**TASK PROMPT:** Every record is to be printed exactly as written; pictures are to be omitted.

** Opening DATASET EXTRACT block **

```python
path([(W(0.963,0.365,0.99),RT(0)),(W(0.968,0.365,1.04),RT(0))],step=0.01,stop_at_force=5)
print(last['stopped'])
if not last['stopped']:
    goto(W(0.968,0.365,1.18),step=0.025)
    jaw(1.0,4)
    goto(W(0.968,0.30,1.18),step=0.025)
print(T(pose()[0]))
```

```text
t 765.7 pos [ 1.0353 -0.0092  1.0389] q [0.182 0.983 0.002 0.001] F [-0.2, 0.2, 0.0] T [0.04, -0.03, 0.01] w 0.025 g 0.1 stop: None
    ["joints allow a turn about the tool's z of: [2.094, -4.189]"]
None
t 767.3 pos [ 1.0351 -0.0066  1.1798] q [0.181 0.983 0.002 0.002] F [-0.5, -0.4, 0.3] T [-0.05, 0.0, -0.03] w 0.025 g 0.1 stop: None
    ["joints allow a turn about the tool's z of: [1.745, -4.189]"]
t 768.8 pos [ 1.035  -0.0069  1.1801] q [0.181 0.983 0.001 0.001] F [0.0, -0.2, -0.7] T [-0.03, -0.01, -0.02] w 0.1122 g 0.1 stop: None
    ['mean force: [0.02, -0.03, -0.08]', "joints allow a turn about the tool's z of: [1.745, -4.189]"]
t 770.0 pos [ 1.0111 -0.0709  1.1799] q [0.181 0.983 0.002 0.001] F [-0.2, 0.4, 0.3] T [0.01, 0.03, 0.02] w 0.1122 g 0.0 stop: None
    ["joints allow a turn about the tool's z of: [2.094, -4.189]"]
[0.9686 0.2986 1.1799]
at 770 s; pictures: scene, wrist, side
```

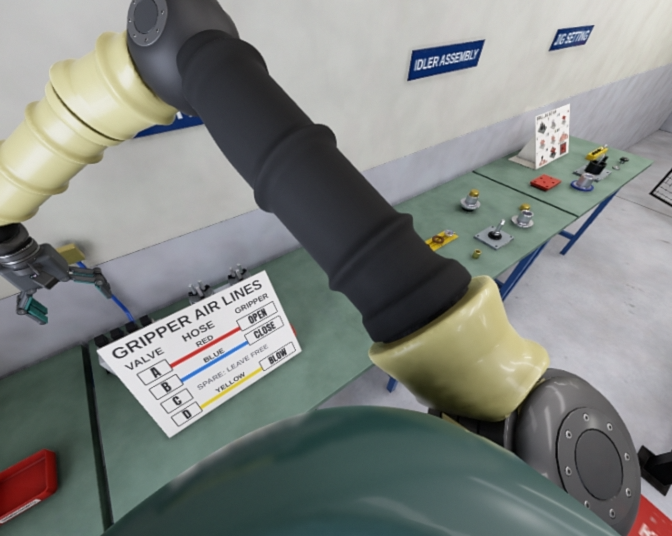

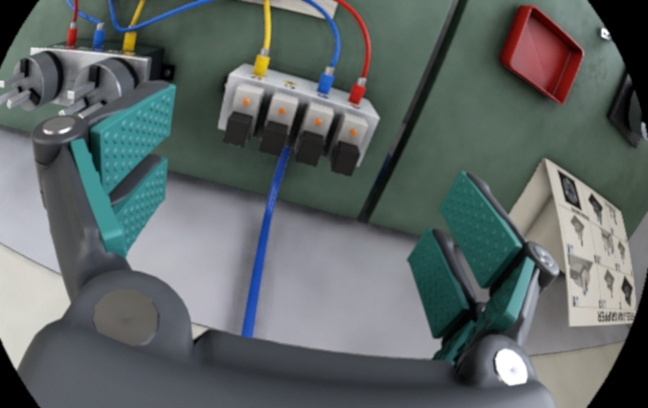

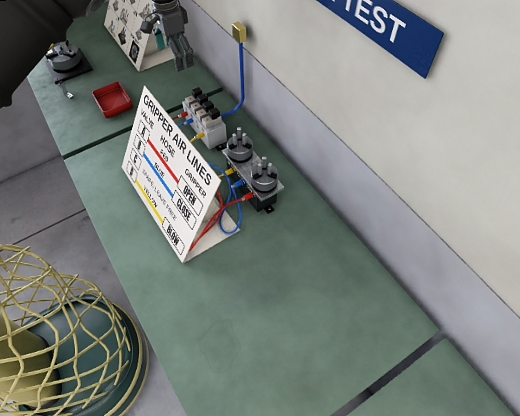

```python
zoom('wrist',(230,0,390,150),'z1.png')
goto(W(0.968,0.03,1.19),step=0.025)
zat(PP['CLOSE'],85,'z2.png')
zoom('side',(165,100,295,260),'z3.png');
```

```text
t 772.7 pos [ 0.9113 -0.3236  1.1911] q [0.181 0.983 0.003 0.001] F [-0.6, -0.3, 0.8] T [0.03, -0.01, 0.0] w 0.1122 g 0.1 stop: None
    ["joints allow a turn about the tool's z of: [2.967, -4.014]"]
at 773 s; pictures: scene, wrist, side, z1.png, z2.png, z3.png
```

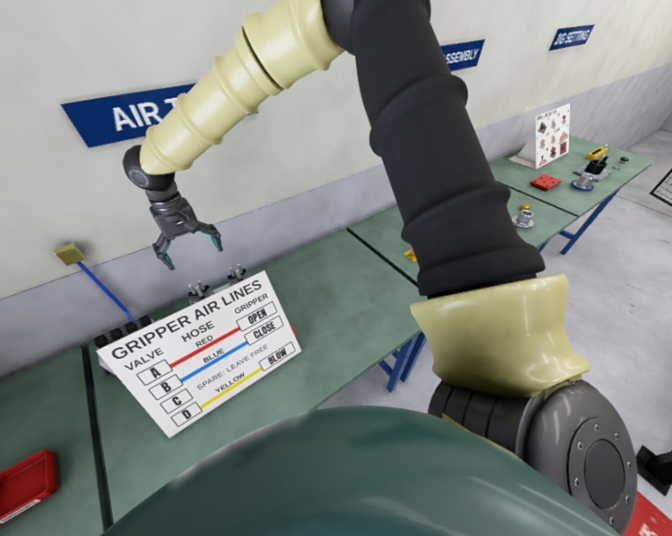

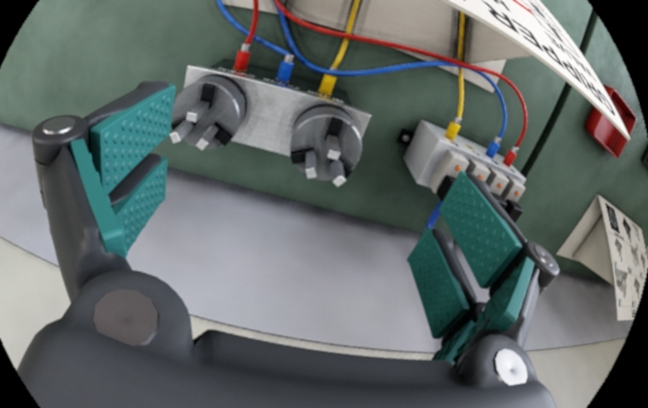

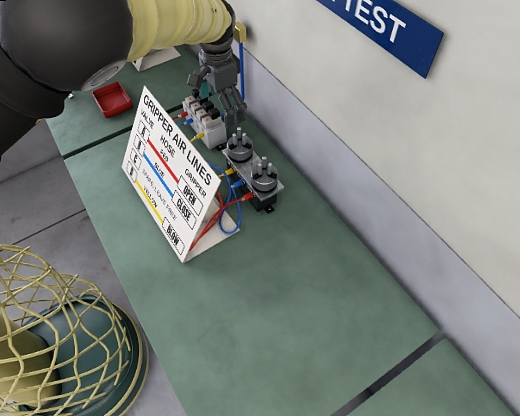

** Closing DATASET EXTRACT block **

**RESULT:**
```python
path([(W(0.963,0.365,0.99),RT(0)),(W(0.968,0.365,1.04),RT(0))],step=0.01,stop_at_force=5)
print(last['stopped'])
if not last['stopped']:
    goto(W(0.968,0.365,1.18),step=0.025)
    jaw(1.0,4)
    goto(W(0.968,0.30,1.18),step=0.025)
print(T(pose()[0]))
```

```text
t 765.7 pos [ 1.0353 -0.0092  1.0389] q [0.182 0.983 0.002 0.001] F [-0.2, 0.2, 0.0] T [0.04, -0.03, 0.01] w 0.025 g 0.1 stop: None
    ["joints allow a turn about the tool's z of: [2.094, -4.189]"]
None
t 767.3 pos [ 1.0351 -0.0066  1.1798] q [0.181 0.983 0.002 0.002] F [-0.5, -0.4, 0.3] T [-0.05, 0.0, -0.03] w 0.025 g 0.1 stop: None
    ["joints allow a turn about the tool's z of: [1.745, -4.189]"]
t 768.8 pos [ 1.035  -0.0069  1.1801] q [0.181 0.983 0.001 0.001] F [0.0, -0.2, -0.7] T [-0.03, -0.01, -0.02] w 0.1122 g 0.1 stop: None
    ['mean force: [0.02, -0.03, -0.08]', "joints allow a turn about the tool's z of: [1.745, -4.189]"]
t 770.0 pos [ 1.0111 -0.0709  1.1799] q [0.181 0.983 0.002 0.001] F [-0.2, 0.4, 0.3] T [0.01, 0.03, 0.02] w 0.1122 g 0.0 stop: None
    ["joints allow a turn about the tool's z of: [2.094, -4.189]"]
[0.9686 0.2986 1.1799]
at 770 s; pictures: scene, wrist, side
```




```python
zoom('wrist',(230,0,390,150),'z1.png')
goto(W(0.968,0.03,1.19),step=0.025)
zat(PP['CLOSE'],85,'z2.png')
zoom('side',(165,100,295,260),'z3.png');
```

```text
t 772.7 pos [ 0.9113 -0.3236  1.1911] q [0.181 0.983 0.003 0.001] F [-0.6, -0.3, 0.8] T [0.03, -0.01, 0.0] w 0.1122 g 0.1 stop: None
    ["joints allow a turn about the tool's z of: [2.967, -4.014]"]
at 773 s; pictures: scene, wrist, side, z1.png, z2.png, z3.png
```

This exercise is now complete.